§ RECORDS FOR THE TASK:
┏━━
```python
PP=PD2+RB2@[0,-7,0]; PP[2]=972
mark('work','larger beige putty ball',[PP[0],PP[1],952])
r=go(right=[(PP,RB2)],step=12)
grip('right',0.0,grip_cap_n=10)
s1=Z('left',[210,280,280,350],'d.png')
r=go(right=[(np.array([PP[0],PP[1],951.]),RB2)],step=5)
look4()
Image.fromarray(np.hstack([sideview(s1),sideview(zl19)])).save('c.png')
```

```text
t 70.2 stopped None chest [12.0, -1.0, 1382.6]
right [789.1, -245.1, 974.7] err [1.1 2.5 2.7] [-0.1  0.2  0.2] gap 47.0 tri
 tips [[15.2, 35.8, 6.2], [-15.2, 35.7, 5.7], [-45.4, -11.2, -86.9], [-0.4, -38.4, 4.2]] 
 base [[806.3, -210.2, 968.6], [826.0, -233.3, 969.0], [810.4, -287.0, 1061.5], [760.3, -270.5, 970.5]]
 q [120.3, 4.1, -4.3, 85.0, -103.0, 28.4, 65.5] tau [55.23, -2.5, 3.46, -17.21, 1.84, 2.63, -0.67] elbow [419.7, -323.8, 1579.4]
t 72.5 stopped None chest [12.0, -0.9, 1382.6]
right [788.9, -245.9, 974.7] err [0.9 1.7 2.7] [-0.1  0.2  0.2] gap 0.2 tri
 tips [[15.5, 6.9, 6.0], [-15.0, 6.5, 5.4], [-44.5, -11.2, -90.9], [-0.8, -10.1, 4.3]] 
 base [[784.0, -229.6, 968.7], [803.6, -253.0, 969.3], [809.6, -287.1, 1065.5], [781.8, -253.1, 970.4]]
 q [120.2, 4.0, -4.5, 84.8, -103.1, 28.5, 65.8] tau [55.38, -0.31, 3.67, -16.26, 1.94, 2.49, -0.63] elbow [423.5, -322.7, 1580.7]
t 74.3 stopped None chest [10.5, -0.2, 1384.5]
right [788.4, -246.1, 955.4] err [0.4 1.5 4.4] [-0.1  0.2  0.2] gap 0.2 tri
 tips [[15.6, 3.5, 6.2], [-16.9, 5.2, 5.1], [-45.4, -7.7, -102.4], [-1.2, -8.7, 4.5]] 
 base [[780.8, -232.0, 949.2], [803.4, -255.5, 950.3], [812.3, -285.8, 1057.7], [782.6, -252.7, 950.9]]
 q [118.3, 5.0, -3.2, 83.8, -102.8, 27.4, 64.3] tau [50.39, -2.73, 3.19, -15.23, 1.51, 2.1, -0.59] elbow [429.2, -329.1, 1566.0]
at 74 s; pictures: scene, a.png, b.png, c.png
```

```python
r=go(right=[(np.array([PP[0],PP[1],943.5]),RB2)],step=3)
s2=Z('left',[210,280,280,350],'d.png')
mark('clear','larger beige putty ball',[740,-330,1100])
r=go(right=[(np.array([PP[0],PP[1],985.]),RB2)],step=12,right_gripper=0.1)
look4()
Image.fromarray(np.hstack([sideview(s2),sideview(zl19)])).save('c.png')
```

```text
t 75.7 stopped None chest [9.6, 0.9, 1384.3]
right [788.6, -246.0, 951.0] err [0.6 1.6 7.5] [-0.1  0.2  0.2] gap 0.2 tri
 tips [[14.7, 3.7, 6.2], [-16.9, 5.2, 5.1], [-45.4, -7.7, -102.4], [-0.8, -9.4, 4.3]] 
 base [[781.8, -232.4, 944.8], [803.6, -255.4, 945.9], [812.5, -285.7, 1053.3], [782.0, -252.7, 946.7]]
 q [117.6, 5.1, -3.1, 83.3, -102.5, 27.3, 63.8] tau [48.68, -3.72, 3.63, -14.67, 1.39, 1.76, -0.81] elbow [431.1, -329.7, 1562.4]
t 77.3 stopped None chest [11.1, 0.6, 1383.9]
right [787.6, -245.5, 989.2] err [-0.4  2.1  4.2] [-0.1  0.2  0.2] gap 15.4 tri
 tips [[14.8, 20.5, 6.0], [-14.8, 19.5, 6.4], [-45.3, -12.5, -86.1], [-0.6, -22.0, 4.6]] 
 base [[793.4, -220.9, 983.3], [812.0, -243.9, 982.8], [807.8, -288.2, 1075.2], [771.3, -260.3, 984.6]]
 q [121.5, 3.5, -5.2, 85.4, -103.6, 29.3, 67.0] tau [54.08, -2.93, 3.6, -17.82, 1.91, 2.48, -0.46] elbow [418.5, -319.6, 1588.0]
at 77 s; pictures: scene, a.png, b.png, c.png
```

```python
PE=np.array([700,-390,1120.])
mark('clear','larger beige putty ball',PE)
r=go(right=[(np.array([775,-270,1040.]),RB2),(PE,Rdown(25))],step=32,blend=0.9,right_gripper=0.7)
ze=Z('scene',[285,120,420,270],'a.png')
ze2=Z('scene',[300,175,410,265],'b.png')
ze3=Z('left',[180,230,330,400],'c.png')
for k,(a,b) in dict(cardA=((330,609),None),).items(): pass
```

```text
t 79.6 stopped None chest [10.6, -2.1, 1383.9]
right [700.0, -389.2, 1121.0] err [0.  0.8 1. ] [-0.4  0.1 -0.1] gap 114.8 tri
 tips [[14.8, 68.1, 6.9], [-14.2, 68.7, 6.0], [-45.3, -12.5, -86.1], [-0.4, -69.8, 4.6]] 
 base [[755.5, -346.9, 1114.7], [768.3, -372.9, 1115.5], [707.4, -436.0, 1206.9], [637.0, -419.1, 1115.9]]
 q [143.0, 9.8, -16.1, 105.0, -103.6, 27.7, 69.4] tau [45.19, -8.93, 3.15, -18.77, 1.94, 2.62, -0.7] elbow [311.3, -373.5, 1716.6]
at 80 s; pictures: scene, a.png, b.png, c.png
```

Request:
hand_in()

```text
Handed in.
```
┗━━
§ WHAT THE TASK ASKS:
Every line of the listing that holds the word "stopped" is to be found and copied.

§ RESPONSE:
t 70.2 stopped None chest [12.0, -1.0, 1382.6]
t 72.5 stopped None chest [12.0, -0.9, 1382.6]
t 74.3 stopped None chest [10.5, -0.2, 1384.5]
t 75.7 stopped None chest [9.6, 0.9, 1384.3]
t 77.3 stopped None chest [11.1, 0.6, 1383.9]
t 79.6 stopped None chest [10.6, -2.1, 1383.9]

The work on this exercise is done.